Alive alive-o                                            forms a good number
                 crumbling old letters        feast or fiesta
but this blue candle         does not smell like fall
                                      and I can’t tell if the groan
                                  is my home or an animal
or why I am walking this ice storm alone
                 devil gloves and pink puffballs
                                                                    the starlet zone code
                 in a world without love when this could be Hollywood.

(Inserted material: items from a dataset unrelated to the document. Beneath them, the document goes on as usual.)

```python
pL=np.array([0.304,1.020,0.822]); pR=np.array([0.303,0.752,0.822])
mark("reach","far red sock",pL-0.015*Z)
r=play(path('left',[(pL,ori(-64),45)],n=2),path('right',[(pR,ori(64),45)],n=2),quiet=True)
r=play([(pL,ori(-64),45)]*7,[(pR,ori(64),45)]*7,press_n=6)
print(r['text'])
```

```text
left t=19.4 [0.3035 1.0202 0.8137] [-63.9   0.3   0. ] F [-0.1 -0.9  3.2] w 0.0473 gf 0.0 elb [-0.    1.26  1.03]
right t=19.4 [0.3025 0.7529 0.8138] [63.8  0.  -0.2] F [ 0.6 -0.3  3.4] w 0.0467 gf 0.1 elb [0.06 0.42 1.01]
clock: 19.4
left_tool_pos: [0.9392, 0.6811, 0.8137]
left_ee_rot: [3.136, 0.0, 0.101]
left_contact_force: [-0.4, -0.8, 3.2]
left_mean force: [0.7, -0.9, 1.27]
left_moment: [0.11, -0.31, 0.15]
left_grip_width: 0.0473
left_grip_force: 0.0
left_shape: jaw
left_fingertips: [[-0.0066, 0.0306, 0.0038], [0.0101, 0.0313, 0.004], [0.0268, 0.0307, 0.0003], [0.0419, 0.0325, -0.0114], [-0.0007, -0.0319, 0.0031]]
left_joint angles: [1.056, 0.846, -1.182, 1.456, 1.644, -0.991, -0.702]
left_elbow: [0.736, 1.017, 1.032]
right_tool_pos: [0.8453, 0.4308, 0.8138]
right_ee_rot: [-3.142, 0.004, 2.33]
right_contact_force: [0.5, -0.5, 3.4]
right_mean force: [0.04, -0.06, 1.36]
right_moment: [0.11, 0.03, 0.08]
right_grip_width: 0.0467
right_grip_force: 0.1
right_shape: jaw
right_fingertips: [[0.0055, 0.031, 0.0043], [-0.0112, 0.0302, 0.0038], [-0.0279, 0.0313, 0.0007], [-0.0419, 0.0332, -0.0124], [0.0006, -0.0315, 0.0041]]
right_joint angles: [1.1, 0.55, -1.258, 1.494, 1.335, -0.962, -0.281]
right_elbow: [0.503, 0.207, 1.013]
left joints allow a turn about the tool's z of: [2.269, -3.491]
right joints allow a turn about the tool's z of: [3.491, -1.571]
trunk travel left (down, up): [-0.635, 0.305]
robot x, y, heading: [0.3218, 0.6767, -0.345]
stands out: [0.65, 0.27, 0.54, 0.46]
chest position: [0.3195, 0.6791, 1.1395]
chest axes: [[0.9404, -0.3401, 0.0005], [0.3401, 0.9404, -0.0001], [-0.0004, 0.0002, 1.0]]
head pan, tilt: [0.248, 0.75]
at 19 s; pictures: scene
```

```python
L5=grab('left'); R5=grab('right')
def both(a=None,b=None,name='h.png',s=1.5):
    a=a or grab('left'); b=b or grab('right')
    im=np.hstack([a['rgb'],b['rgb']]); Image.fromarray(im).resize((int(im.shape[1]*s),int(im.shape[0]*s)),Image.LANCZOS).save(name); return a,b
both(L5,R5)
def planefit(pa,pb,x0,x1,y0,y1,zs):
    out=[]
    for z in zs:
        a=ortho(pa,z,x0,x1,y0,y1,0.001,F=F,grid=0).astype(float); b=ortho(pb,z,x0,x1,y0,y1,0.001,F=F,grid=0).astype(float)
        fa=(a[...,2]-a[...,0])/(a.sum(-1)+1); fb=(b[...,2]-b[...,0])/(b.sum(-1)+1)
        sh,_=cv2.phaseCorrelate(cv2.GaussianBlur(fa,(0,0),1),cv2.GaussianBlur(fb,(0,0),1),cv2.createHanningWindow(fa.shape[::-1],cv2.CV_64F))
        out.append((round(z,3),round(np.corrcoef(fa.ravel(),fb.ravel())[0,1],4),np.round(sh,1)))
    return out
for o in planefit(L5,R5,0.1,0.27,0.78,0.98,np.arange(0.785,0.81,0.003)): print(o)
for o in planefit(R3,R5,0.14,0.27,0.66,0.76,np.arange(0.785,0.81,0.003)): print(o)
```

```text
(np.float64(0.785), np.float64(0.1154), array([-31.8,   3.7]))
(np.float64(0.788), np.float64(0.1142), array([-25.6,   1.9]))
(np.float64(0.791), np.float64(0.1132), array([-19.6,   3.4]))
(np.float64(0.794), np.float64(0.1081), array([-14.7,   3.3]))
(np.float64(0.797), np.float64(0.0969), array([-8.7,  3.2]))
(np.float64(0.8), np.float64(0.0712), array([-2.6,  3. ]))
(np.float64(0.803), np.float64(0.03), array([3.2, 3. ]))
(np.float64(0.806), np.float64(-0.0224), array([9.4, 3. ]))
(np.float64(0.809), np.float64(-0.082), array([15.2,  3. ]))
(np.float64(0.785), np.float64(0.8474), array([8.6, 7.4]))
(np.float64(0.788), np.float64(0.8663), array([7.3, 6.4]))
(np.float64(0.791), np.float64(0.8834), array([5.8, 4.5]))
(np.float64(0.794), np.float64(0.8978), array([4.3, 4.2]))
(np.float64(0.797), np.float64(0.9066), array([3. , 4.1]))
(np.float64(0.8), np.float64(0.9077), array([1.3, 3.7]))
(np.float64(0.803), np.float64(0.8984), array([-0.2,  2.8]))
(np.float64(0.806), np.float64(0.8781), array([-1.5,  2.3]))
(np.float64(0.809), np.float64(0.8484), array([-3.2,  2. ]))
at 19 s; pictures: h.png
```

                 The fine-fingered winged girls
black lips/silent o’s
                 but I don’t have enough time between assaults
to let my hair grow back natural
                 so I find icy playboys
the ways their lips tingle with scotch
                 give the white high heels another shot
                                  vow I’ll be productive
drink less or more             little sips     vow I’d be better
                                      off in lands of moors
                 since I can’t stand your voices.

                 Introductions are worthless
you know my winged liner
                 another faux fur  and this is the dusk
through which I tote a glass lantern
                 through money and glitter
and Mari Lywd gloaming
                 and there’s not enough coffee
to mix with the liquor        before we jump in the roadster
                 or the river.

In the film I’m the dead aunt
                 and the contemporary ghost of myself
too afraid to move and I’m afraid I’ll lose
                                      men, cigarettes or electricity
                                                                    my cologne smells like moss
                                      and I’ll find places to hang
                 my photos of Jean Harlow’s graves
                                      and we’ll meet in the bathroom
                                      and fuck in our bathrobes
                 as the topcoat smooths everything.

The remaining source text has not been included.